[identity profile] sweettalkeress.livejournal.com posting in [community profile] deathtocapslock
[The next morning…]

Hermione: Harry! Ron! I’ve just received word that a number of Death Eaters broke out of Azkaban!

Harry: Hey, I recognize one of those. It’s Bellatrix Lestrange.

Hermione: And that’s not all. They’re blaming Sirius for everything!

Harry: But…that’s so unfair!

Hermione: Well…they are slaves to PR. Maybe they just don’t want to admit they screwed up. Oh, and a Ministry worker named Bode was murdered by a plant brought to him in the hospital.

Harry: So that was the suspicious plant that healer was talking about at St. Mango’s.

Ron: It’s St. Mungo’s.

Harry: Whatever.

Ron: But how could someone send a patient Devil’s Snare and not realize it would kill them?

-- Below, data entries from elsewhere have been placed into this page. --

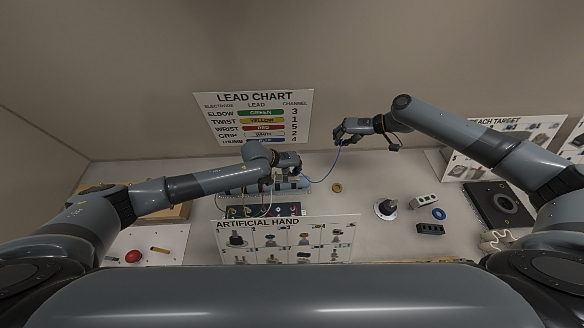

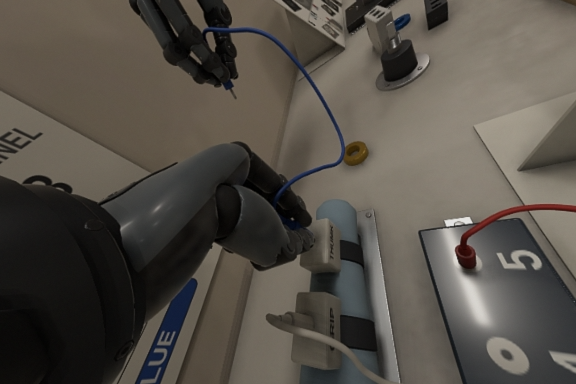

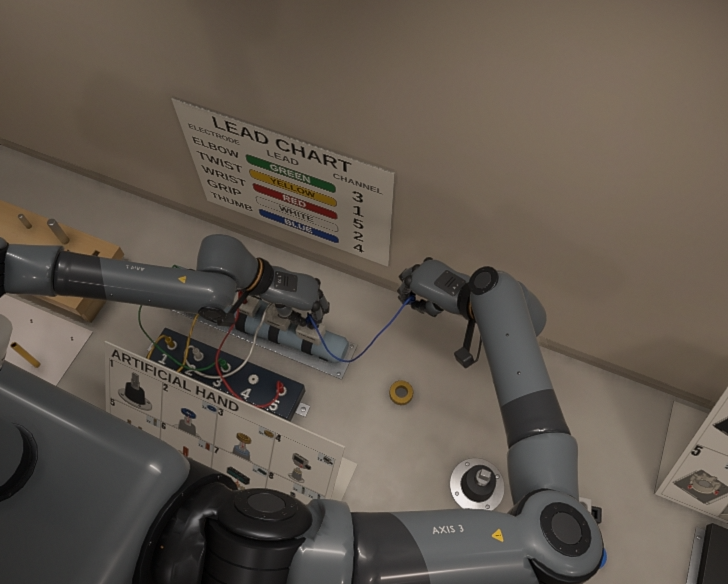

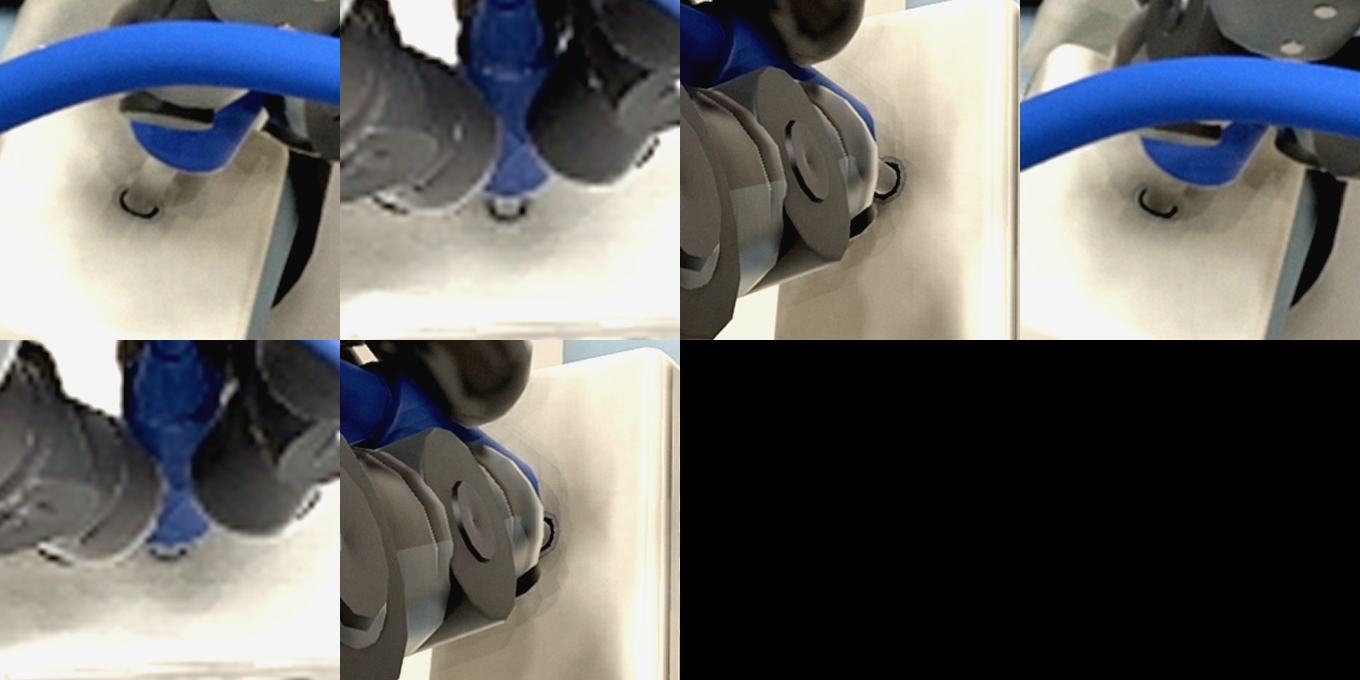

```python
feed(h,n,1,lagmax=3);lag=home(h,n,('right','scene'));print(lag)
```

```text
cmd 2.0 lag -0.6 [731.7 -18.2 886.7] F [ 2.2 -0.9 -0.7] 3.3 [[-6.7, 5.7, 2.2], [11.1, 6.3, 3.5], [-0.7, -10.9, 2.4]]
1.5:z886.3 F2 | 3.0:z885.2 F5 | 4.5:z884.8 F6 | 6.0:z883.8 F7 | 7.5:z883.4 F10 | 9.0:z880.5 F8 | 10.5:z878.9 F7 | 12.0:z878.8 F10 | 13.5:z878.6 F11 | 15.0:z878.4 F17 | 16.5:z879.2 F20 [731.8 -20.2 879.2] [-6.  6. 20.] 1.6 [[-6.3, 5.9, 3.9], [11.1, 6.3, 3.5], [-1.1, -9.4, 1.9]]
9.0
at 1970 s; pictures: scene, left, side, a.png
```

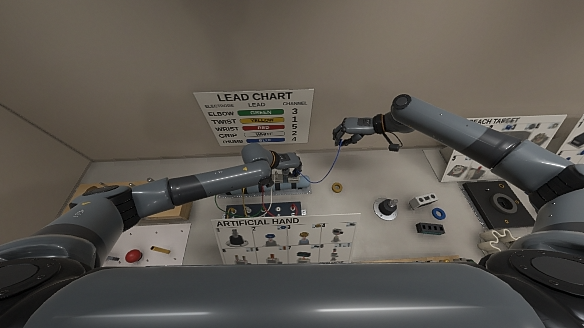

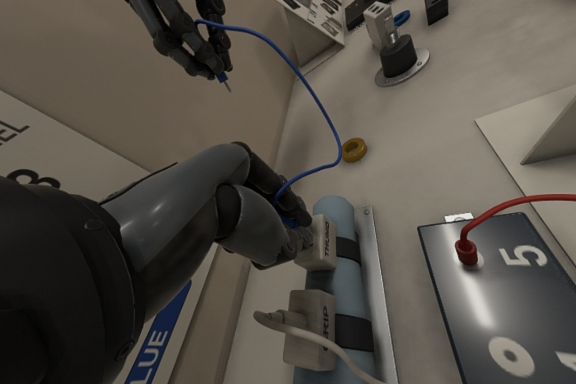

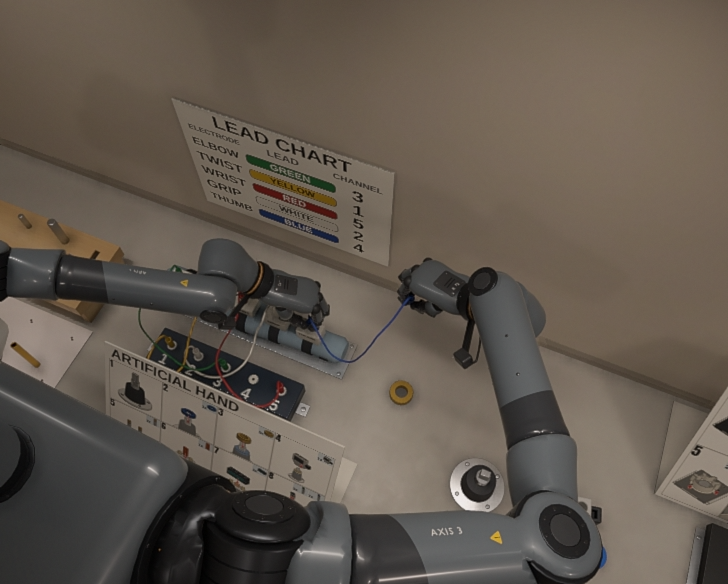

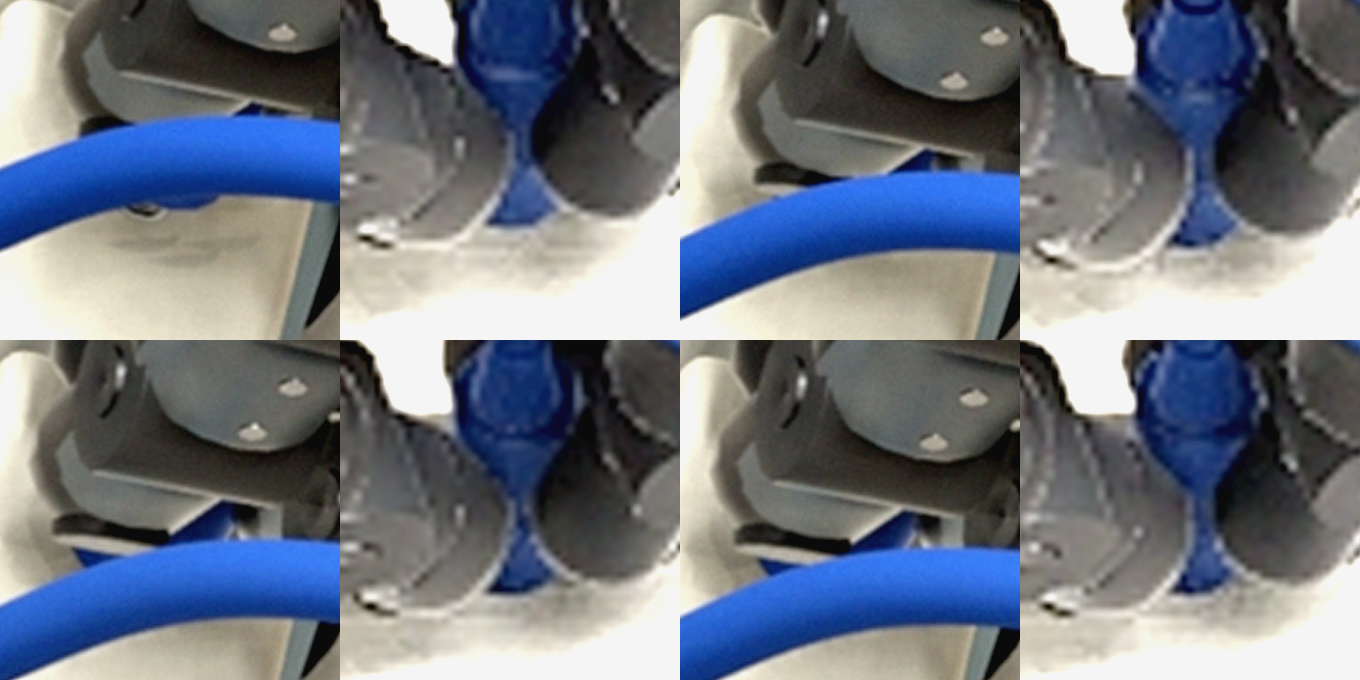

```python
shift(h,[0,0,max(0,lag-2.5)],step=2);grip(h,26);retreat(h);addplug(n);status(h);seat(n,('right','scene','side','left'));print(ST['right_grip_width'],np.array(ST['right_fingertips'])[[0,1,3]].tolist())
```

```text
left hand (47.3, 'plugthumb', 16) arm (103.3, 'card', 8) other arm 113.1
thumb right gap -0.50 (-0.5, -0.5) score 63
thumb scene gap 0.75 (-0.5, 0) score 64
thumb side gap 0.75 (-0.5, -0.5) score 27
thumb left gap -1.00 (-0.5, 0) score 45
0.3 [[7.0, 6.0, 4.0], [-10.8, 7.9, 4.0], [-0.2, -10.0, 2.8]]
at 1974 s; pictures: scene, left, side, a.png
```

Hermione: If you had any brains at all you’d realize that this was premeditated murder.

Ron: I do too have brains!

Harry: Haven’t you forgotten? It’s your job to have even less brains than I do, so I look clever by comparison!

Ron: …I hate my life. Oh, but did you know that Bode was an Unspeakable?

Hermione: That’s nice, dummy. Now I’m off to write a letter…ahem…addressing this terrible news. [Leaves]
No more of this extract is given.